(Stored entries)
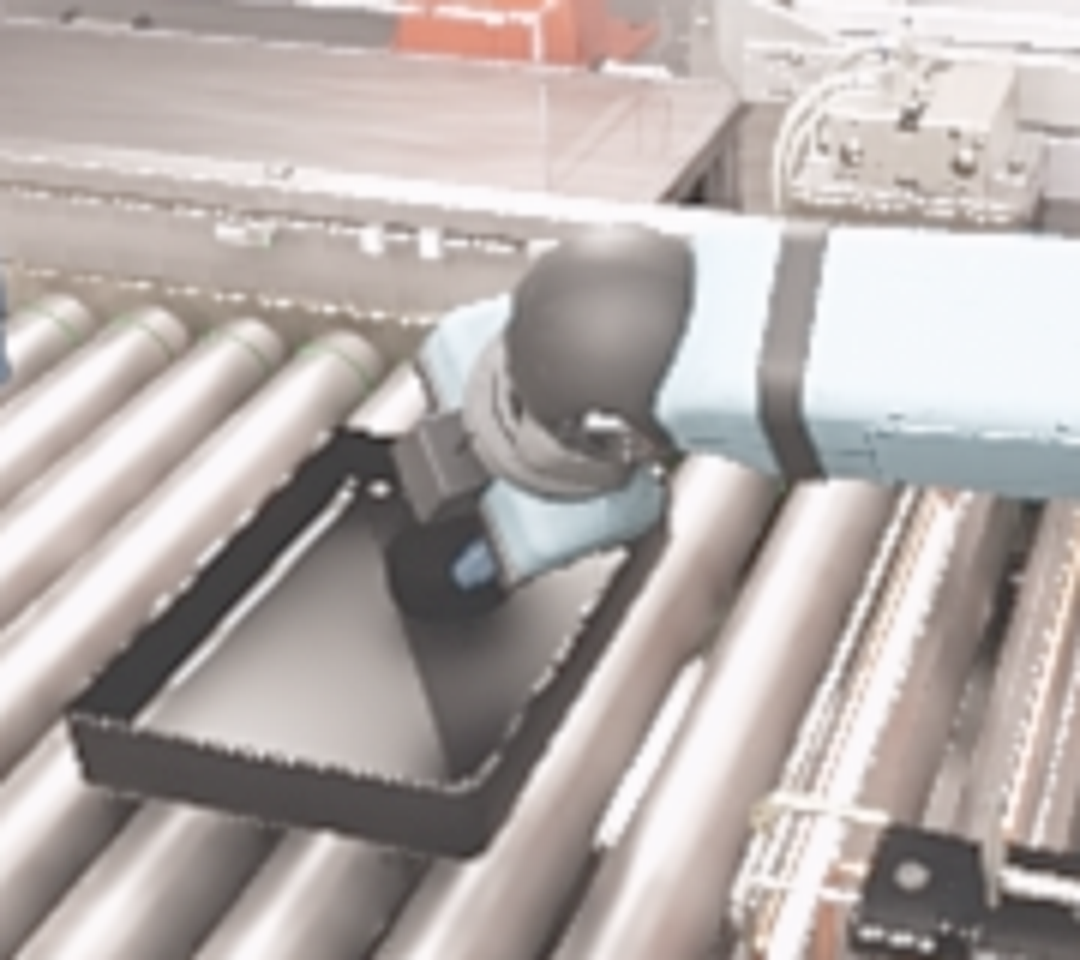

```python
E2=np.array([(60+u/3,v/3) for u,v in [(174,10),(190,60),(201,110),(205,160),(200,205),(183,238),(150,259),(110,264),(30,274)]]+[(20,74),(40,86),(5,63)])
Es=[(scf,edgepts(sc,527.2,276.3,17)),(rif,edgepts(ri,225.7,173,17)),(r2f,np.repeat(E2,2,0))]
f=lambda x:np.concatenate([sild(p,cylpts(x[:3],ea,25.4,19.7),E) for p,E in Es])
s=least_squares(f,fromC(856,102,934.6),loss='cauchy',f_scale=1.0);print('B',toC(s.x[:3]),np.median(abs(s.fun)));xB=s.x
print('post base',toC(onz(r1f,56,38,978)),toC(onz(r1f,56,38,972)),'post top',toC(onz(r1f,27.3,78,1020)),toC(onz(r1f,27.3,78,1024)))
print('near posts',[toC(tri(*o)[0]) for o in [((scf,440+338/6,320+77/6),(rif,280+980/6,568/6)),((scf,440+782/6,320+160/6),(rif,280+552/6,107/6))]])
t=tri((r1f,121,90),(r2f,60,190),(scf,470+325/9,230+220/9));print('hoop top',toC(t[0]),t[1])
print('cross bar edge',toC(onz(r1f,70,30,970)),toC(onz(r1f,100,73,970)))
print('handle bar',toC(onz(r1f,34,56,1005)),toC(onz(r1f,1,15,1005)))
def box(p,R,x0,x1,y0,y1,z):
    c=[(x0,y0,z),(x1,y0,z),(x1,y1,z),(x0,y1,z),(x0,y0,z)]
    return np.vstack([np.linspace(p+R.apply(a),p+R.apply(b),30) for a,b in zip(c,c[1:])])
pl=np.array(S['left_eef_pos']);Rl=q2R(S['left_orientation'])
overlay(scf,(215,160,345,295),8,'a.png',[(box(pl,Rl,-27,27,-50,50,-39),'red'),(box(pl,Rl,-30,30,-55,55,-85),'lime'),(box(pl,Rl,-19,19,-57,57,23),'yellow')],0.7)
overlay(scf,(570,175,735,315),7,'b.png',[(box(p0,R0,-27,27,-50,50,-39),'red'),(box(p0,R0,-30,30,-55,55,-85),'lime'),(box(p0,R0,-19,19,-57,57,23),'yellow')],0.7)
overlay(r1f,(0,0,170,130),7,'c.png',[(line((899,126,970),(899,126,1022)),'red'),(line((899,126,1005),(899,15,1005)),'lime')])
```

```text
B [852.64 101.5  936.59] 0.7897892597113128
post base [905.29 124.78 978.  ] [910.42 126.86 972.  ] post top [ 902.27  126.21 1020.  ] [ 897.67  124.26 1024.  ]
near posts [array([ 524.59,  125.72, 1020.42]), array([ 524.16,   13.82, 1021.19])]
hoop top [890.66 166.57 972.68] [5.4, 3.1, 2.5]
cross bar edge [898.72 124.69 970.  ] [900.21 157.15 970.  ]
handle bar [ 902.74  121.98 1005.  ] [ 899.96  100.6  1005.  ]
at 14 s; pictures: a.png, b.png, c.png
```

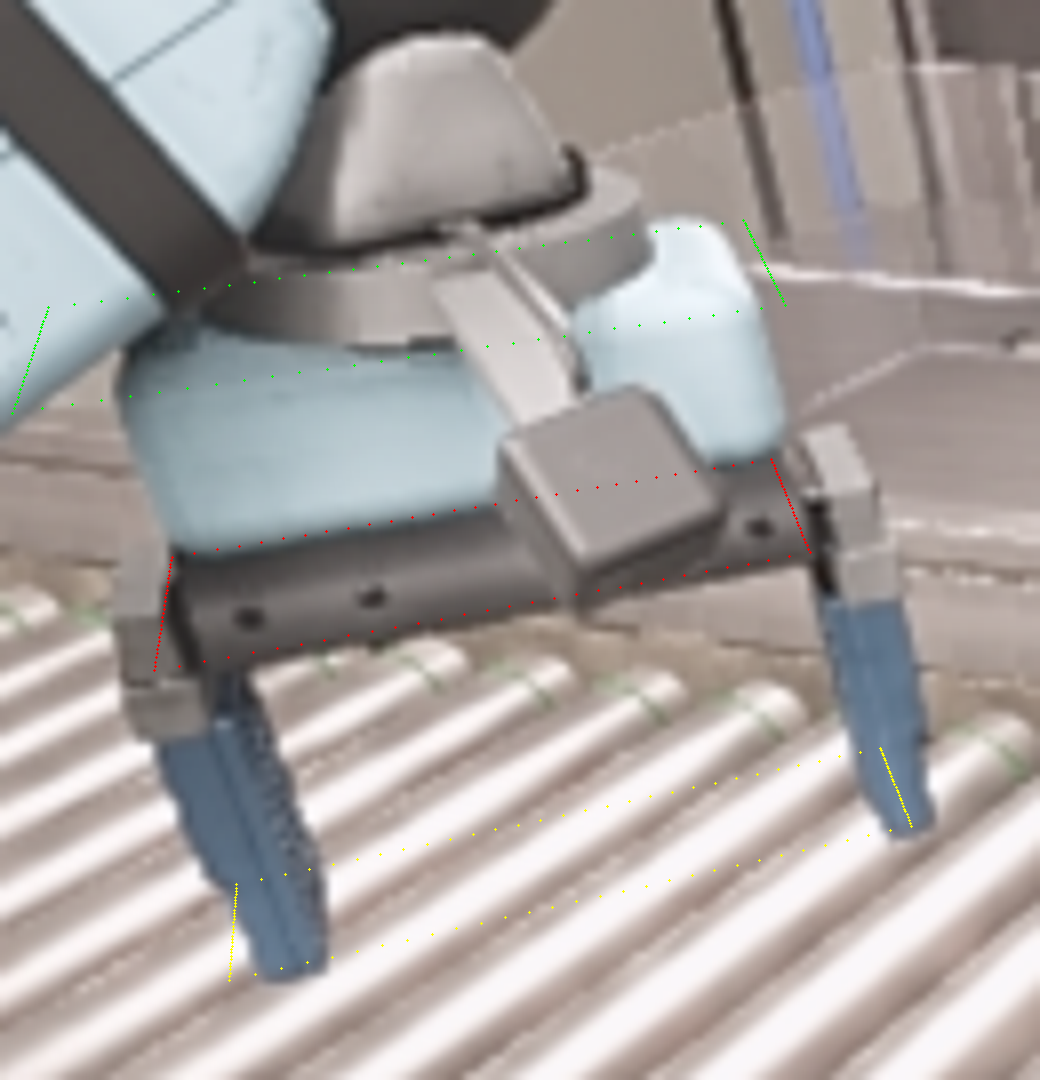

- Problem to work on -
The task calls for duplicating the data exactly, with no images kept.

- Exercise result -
```python
E2=np.array([(60+u/3,v/3) for u,v in [(174,10),(190,60),(201,110),(205,160),(200,205),(183,238),(150,259),(110,264),(30,274)]]+[(20,74),(40,86),(5,63)])
Es=[(scf,edgepts(sc,527.2,276.3,17)),(rif,edgepts(ri,225.7,173,17)),(r2f,np.repeat(E2,2,0))]
f=lambda x:np.concatenate([sild(p,cylpts(x[:3],ea,25.4,19.7),E) for p,E in Es])
s=least_squares(f,fromC(856,102,934.6),loss='cauchy',f_scale=1.0);print('B',toC(s.x[:3]),np.median(abs(s.fun)));xB=s.x
print('post base',toC(onz(r1f,56,38,978)),toC(onz(r1f,56,38,972)),'post top',toC(onz(r1f,27.3,78,1020)),toC(onz(r1f,27.3,78,1024)))
print('near posts',[toC(tri(*o)[0]) for o in [((scf,440+338/6,320+77/6),(rif,280+980/6,568/6)),((scf,440+782/6,320+160/6),(rif,280+552/6,107/6))]])
t=tri((r1f,121,90),(r2f,60,190),(scf,470+325/9,230+220/9));print('hoop top',toC(t[0]),t[1])
print('cross bar edge',toC(onz(r1f,70,30,970)),toC(onz(r1f,100,73,970)))
print('handle bar',toC(onz(r1f,34,56,1005)),toC(onz(r1f,1,15,1005)))
def box(p,R,x0,x1,y0,y1,z):
    c=[(x0,y0,z),(x1,y0,z),(x1,y1,z),(x0,y1,z),(x0,y0,z)]
    return np.vstack([np.linspace(p+R.apply(a),p+R.apply(b),30) for a,b in zip(c,c[1:])])
pl=np.array(S['left_eef_pos']);Rl=q2R(S['left_orientation'])
overlay(scf,(215,160,345,295),8,'a.png',[(box(pl,Rl,-27,27,-50,50,-39),'red'),(box(pl,Rl,-30,30,-55,55,-85),'lime'),(box(pl,Rl,-19,19,-57,57,23),'yellow')],0.7)
overlay(scf,(570,175,735,315),7,'b.png',[(box(p0,R0,-27,27,-50,50,-39),'red'),(box(p0,R0,-30,30,-55,55,-85),'lime'),(box(p0,R0,-19,19,-57,57,23),'yellow')],0.7)
overlay(r1f,(0,0,170,130),7,'c.png',[(line((899,126,970),(899,126,1022)),'red'),(line((899,126,1005),(899,15,1005)),'lime')])
```

```text
B [852.64 101.5  936.59] 0.7897892597113128
post base [905.29 124.78 978.  ] [910.42 126.86 972.  ] post top [ 902.27  126.21 1020.  ] [ 897.67  124.26 1024.  ]
near posts [array([ 524.59,  125.72, 1020.42]), array([ 524.16,   13.82, 1021.19])]
hoop top [890.66 166.57 972.68] [5.4, 3.1, 2.5]
cross bar edge [898.72 124.69 970.  ] [900.21 157.15 970.  ]
handle bar [ 902.74  121.98 1005.  ] [ 899.96  100.6  1005.  ]
at 14 s; pictures: a.png, b.png, c.png
```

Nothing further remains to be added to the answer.